Ни одно движение, ни один поднимавшийся или опускавшийся меч друга или врага не ускользали от его зорких глаз; но когда началось первое нападение и полководец, согласно своему хорошо задуманному плану, допустил врага в самое сердце своего войска, то Гур, обращаясь к Моисею, сказал:

— Однако высокий ум моей жены, твоей сестры, в самом деле не ошибался: сын Нуна лишился призвания Всевышнего. Что это за командование! Численный перевес на нашей стороне, а между тем неприятель беспрепятственно врывается в середину войска. Подобно морским волнам, которым Господь повелел тогда отступить, подаются и наши отряды, и притом, кажется, по приказанию своего вождя.

— Чтобы поглотить амаликитян, как морские волны поглотили египтян, — ответил Моисей.

Затем он поднял руки к небу и взмолился:

— Посмотри, Иегова, вниз, на твой народ, находящийся в новой опасности; укрепи руку и обостри взор того, кого Ты избрал Своим мечом! Ниспошли ему помощь, которую Ты обещал ему, назвав его, Иосию, Иисусом! И если Тебе не угодно более, чтобы он, показавши уже себя твердым и сильным, управлял нашими воинами в битве, то стань Сам, с небесными силами, во главе своих людей, чтобы они истребили врага своего народа!

Так молился Божий человек, воздев руки к небу, и не переставал взывать к Богу, воля Которого управляла его волею; и скоро Аарон шепнул ему, что неприятель жестоко стеснен и мужество евреев не оставляет желать лучшего. Иисус Навин появлялся то здесь, то там, и неприятельские ряды поредели, между тем как еврейские, по-видимому, все растут. Гур подтвердил это и прибавил, что нельзя отказать сыну Нуна в неутомимом рвении и геройском презрении к смерти. Он только что повалил на землю самого свирепого из амаликитянских вождей своею боевой секирой.

Тогда Моисей глубоко вздохнул, опустил руки и с напряженным вниманием стал следить за дальнейшим ходом кипевшей внизу битвы.
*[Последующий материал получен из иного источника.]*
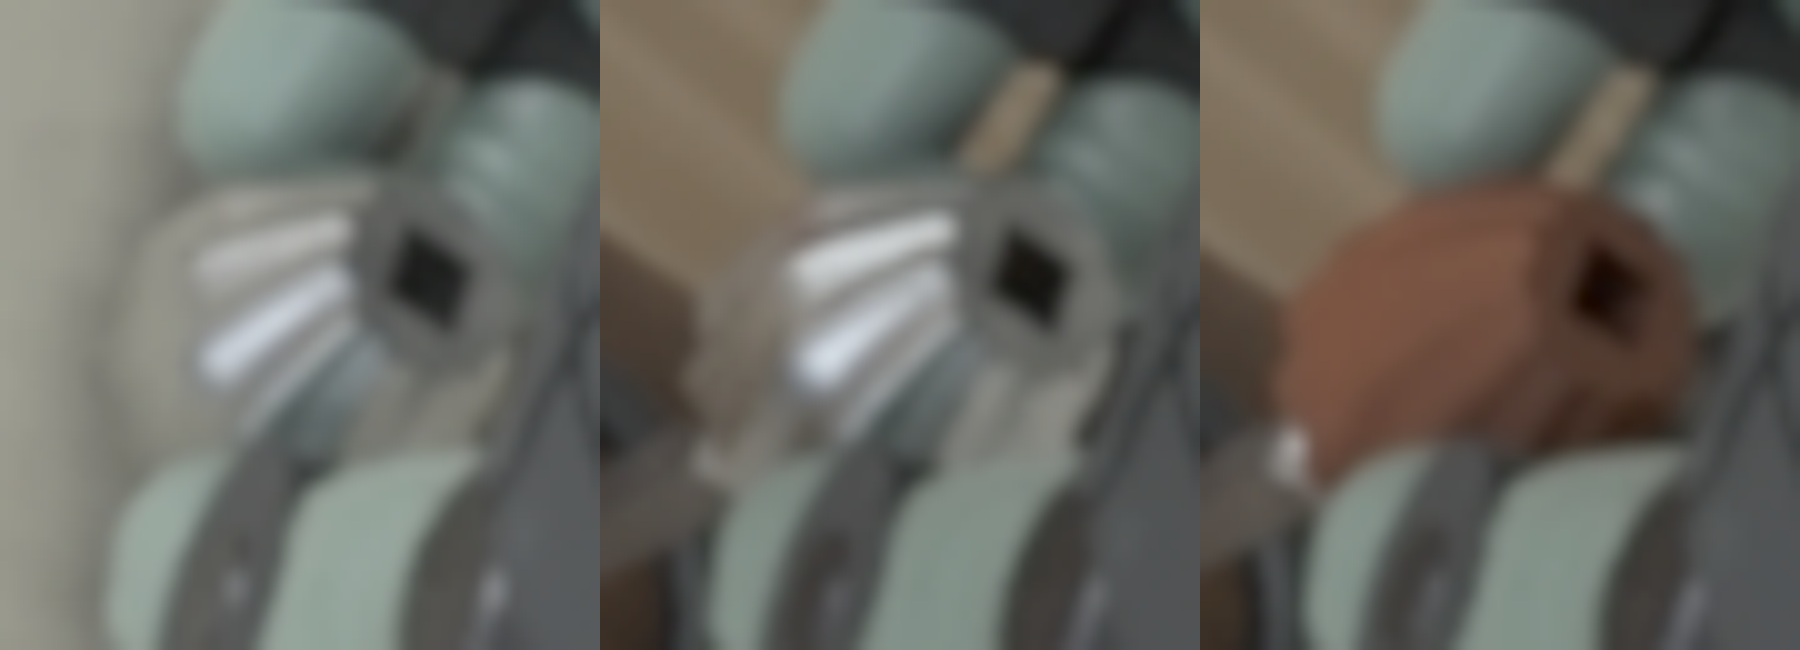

Тем временем солнце достигло полуденной высоты и обдавало бойцов жгучим зноем. Серые гранитные стены долины изливали потоки все более и более усиливавшегося жара, и по лицам трех стоявших на скале человек струились крупные капли пота. Как этот полуденный зной должен был отягчать борьбу, как сильно должны были гореть раны людей, лежавших на песке и истекавших кровью!

Моисей чувствовал все это, точно он сам лично принимал участие в сражении; его непоколебимо твердая душа была полна состраданием, и людей одной с ним крови, для которых он жил и действовал, о которых думал и молился, он заключил в своем сердце, как отец своих детей.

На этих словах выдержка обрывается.